O ilustre brasileiro conclui, então, que só uma cruzada pode revitalizar o mundo de hoje: "Quando digo cruzada, é cruzada de verdade. Não são programas, discursos, radiodifusões, estatísticas, artigos, conferências e discursos. Poderá ser uma quixotada; mas há de ser uma cruzada. Alma, devoção, sacrifício, coragem, risco, paixão".

E eis, por fim, como ele concebe essa cruzada:

"O mundo pede uma cruzada. Eis como (...) imagino que poderia começar esse grande abalo ou esse grande escândalo de que o mundo tanto necessita. O Papa sairia de sua sede gestatória, acompanhado de todas as ordens, confrarias e irmandades. A massa dos peregrinos e dos penitentes seguiria.

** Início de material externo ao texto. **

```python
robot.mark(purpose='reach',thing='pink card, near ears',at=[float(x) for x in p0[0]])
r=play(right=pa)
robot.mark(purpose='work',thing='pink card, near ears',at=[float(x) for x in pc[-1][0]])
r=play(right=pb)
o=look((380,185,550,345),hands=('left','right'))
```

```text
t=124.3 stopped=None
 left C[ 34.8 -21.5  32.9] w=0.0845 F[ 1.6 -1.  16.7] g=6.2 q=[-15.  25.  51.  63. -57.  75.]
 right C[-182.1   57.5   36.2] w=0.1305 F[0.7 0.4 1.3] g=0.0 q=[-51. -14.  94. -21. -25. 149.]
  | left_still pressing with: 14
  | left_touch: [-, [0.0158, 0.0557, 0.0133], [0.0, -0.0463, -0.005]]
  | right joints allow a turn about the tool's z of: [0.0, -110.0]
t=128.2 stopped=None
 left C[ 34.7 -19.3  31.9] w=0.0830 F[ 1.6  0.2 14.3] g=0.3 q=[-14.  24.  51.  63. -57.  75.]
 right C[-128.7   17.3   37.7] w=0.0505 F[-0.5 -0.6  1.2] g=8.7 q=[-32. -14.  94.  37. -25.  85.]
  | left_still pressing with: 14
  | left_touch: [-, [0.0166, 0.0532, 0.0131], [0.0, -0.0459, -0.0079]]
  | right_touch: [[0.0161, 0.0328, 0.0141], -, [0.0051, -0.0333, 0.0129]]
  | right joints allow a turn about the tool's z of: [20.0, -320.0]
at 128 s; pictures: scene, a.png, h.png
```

"Uma imensa procissão, com as imagens, os emblemas, as flâmulas e os cantos adequados. Pelas aglomerações humanas por onde passasse essa nova cristandade, haveria cerimônias, celebrar-se-iam sacramentos e espetáculos litúrgicos, e se dariam, mais importante do que tudo, verdadeiros testemunhos de sacrifício, de humildade, de penitência, de misericórdia e de imitação de Cristo. As emoções contidas encontrariam na grandeza a libertação que pedem (...) o ideal que quanto mais alto mais convém ao coração do povo.

"(...) Este nosso mundo de hoje, que como Sancho abandonado por seu amo, reclama a volta de dom Quixote, por sentir que sem ele a sua vida não teria sentido. De todos os lados sob os mais diversos nomes e as mais contraditórias aparências, o que o homem dos nossos dias pede e reclama, o que ansiosamente espera — é o retorno de Dom Quixote".

* * *

Dom Quixote, é bem de ver, não simboliza aqui a cavalaria decadente, dom-juanesca e fátua. Ele é o símbolo da cavalaria em seu melhor aspecto, do idealismo excelso, da coragem leonina, do menosprezo dos pequenos cálculos de oportunidade.

Como tudo isto é diverso da fria e seca trivialidade do progressismo e do entreguismo festivo e sanchopanchesco do cardeal Silva Henriquez. Como também da omissão silenciosa daquele cujo nome não pode, entretanto, ser mencionado sem veneração e amor, que se deve ao Papa, isto é, de Paulo VI!

E quanto é verdade que só pelo impulso de uma cruzada espiritual, a Igreja alcançará mover as multidões hodiernas!